Nocek smiled at her. He was an odd man, cadaverously thin, with thick glasses and a long beak of a nose. He was called Lurch behind his back, or The Fly. He did bear an uncanny resemblance to a winged insect. But he was unfailingly kind, intelligent, intuitive and unafraid to ask for help when he felt it was needed. Sam liked him a great deal.

“I’ll think about it. How many are ill?”

“At this point, reported illnesses have topped two hundred. But still only the three deaths. If this is a biological agent, it could be several days before we are in the clear on mortality rates. It is entirely possible people have been exposed and are simply not showing symptoms yet.”

“I was thinking it could be ricin despite the negative field finding. But it’s not textbook, that’s for sure. What were your findings on the two dead?”

“Internal bleeding, pulmonary edema and hemorrhage. Perhaps anthrax. Do you recall the case in 2001? Five died, seventeen survived. I worked on two of the victims. The findings had some similarities.”

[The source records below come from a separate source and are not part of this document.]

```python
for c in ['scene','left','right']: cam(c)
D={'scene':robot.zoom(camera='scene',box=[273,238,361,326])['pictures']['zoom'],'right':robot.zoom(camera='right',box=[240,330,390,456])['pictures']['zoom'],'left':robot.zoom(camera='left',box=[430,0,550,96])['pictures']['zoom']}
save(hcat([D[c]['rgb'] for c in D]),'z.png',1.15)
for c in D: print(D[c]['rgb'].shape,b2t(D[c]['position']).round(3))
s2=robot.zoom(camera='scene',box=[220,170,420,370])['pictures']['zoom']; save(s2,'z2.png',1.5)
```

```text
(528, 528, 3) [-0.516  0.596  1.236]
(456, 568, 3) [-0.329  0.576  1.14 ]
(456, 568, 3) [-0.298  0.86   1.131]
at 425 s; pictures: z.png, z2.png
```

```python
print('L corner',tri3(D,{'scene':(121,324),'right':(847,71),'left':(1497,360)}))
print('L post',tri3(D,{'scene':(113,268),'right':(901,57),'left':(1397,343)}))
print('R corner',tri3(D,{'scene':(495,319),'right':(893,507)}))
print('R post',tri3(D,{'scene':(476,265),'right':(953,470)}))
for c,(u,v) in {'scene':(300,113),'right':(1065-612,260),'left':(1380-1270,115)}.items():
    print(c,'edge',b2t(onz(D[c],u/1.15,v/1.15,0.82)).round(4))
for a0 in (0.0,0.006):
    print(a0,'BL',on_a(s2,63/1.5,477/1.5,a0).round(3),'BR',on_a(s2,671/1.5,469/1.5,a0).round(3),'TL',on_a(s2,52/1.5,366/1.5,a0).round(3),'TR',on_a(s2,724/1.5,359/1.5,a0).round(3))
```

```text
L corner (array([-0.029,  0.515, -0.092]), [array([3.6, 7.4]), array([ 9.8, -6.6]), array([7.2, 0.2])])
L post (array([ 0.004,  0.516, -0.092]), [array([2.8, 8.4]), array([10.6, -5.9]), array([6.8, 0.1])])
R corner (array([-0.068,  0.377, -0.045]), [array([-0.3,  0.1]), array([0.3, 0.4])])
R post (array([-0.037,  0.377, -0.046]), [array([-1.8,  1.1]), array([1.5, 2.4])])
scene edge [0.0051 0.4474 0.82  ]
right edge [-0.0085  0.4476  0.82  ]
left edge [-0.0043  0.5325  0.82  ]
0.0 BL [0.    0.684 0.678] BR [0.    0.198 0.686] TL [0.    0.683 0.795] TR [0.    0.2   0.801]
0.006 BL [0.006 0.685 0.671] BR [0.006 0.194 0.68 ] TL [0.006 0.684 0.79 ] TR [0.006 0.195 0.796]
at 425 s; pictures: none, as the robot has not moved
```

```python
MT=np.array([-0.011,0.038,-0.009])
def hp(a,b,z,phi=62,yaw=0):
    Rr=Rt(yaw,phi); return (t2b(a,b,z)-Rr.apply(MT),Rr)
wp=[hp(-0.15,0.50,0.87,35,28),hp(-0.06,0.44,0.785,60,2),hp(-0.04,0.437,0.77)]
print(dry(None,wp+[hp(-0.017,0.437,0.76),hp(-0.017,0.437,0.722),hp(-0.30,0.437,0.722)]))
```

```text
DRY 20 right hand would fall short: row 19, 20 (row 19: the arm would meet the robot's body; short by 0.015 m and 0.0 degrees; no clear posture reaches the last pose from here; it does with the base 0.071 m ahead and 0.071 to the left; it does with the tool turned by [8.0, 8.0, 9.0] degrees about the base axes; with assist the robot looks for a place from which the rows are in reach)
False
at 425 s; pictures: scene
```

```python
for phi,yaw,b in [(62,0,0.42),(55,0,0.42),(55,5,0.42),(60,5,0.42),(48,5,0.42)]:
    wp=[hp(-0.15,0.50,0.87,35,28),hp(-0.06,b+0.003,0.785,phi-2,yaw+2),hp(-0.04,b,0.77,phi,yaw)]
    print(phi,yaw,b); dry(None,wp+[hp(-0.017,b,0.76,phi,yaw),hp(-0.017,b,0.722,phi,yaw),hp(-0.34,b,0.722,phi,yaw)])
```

“Similarities, but not exact, right?”

“Yes. I did not witness the external pustules that were apparent in the 2001 cases.”

“We won’t know until the toxicology comes back, so there’s no sense in speculating. But just between us, it looked very much like ricin poisoning to me.”

“Detective Fletcher is not going to want to hear you say that.”

Sam played with the stress ball Nocek kept on his desk. Squish, roll, squish, roll. “Fletch will live. I will tell you this. The congressman had a massive, acute asthma attack, and that was what killed him. He had pneumonia, too, which didn’t look like it was being treated. Until the tests are back on the tissue and blood, I won’t know if he inhaled what everyone else did. But it is feasible his death is unrelated to the attack. Just a matter of bad timing.”

Nocek steepled his considerably long fingers in front of him.

“Do you believe this is the case?”

“I don’t know. Something isn’t right. If he was in acute respiratory distress, there were steps he would have taken. He’d been asthmatic for a very long time, surely this wouldn’t have been his first pulmonary event. I didn’t find any evidence he used an EpiPen. So either things progressed normally and he stupidly forgot his pen today, or...”

“Or?”

She shifted in her seat. “The possibilities are endless. Let’s see what Fletch has to say first. Now, why don’t you show me the bodies of the other two DOAs.”